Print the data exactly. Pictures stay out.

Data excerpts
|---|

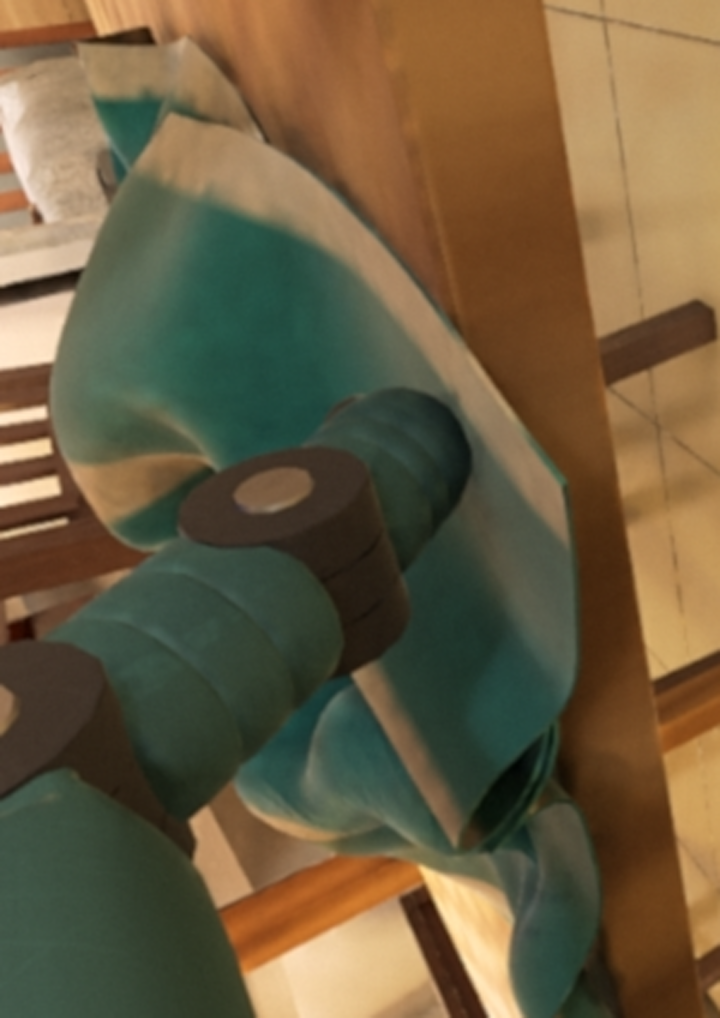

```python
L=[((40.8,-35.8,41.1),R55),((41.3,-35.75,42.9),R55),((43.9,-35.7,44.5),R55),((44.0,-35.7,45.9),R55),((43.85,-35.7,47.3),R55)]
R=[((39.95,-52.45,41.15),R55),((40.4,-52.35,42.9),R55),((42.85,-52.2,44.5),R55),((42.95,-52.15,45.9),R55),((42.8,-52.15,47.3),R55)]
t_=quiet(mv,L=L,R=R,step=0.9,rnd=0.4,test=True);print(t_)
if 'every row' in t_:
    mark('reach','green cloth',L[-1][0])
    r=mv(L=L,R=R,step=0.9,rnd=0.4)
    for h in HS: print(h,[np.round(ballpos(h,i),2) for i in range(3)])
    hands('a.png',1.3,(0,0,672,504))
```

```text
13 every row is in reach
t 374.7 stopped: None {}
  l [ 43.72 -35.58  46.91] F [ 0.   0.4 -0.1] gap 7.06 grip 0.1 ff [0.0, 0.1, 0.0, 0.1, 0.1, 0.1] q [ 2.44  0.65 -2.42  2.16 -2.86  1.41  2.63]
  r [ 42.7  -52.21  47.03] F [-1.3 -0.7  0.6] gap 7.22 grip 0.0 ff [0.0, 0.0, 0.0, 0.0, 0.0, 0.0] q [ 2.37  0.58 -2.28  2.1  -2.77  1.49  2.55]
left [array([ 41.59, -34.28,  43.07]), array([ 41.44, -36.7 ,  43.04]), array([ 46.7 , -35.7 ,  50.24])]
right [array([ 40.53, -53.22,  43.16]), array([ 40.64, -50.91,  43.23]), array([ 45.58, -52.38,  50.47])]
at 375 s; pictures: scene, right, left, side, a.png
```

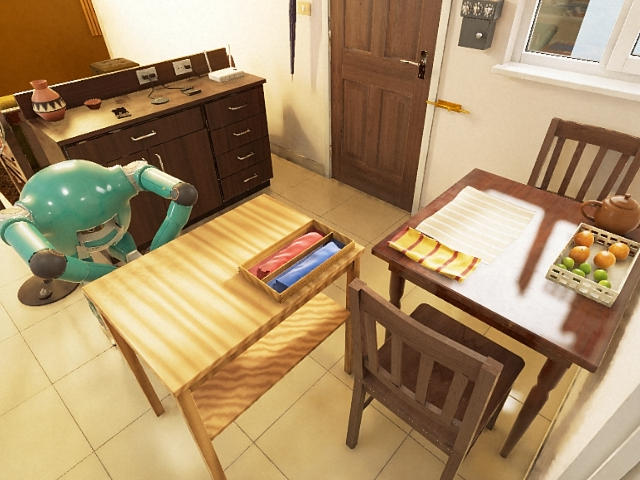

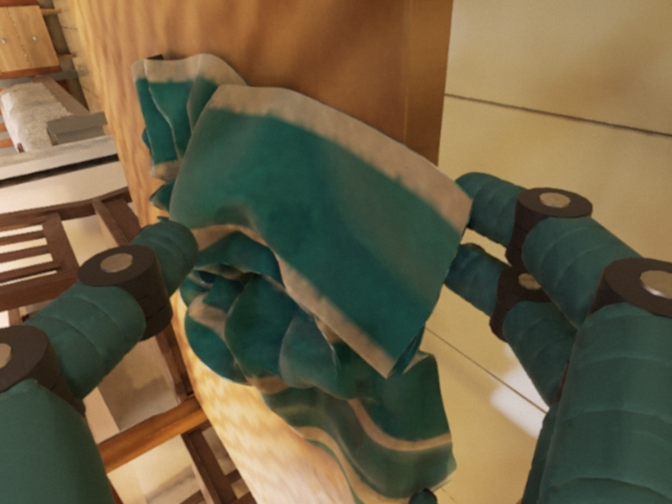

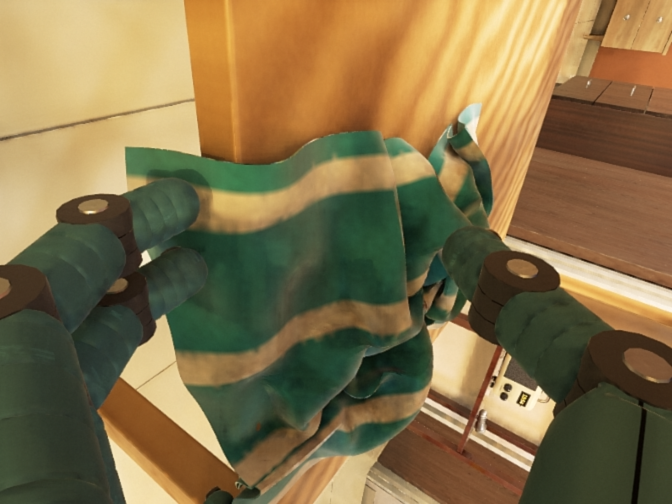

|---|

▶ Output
```python
L=[((40.8,-35.8,41.1),R55),((41.3,-35.75,42.9),R55),((43.9,-35.7,44.5),R55),((44.0,-35.7,45.9),R55),((43.85,-35.7,47.3),R55)]
R=[((39.95,-52.45,41.15),R55),((40.4,-52.35,42.9),R55),((42.85,-52.2,44.5),R55),((42.95,-52.15,45.9),R55),((42.8,-52.15,47.3),R55)]
t_=quiet(mv,L=L,R=R,step=0.9,rnd=0.4,test=True);print(t_)
if 'every row' in t_:
    mark('reach','green cloth',L[-1][0])
    r=mv(L=L,R=R,step=0.9,rnd=0.4)
    for h in HS: print(h,[np.round(ballpos(h,i),2) for i in range(3)])
    hands('a.png',1.3,(0,0,672,504))
```

```text
13 every row is in reach
t 374.7 stopped: None {}
  l [ 43.72 -35.58  46.91] F [ 0.   0.4 -0.1] gap 7.06 grip 0.1 ff [0.0, 0.1, 0.0, 0.1, 0.1, 0.1] q [ 2.44  0.65 -2.42  2.16 -2.86  1.41  2.63]
  r [ 42.7  -52.21  47.03] F [-1.3 -0.7  0.6] gap 7.22 grip 0.0 ff [0.0, 0.0, 0.0, 0.0, 0.0, 0.0] q [ 2.37  0.58 -2.28  2.1  -2.77  1.49  2.55]
left [array([ 41.59, -34.28,  43.07]), array([ 41.44, -36.7 ,  43.04]), array([ 46.7 , -35.7 ,  50.24])]
right [array([ 40.53, -53.22,  43.16]), array([ 40.64, -50.91,  43.23]), array([ 45.58, -52.38,  50.47])]
at 375 s; pictures: scene, right, left, side, a.png
```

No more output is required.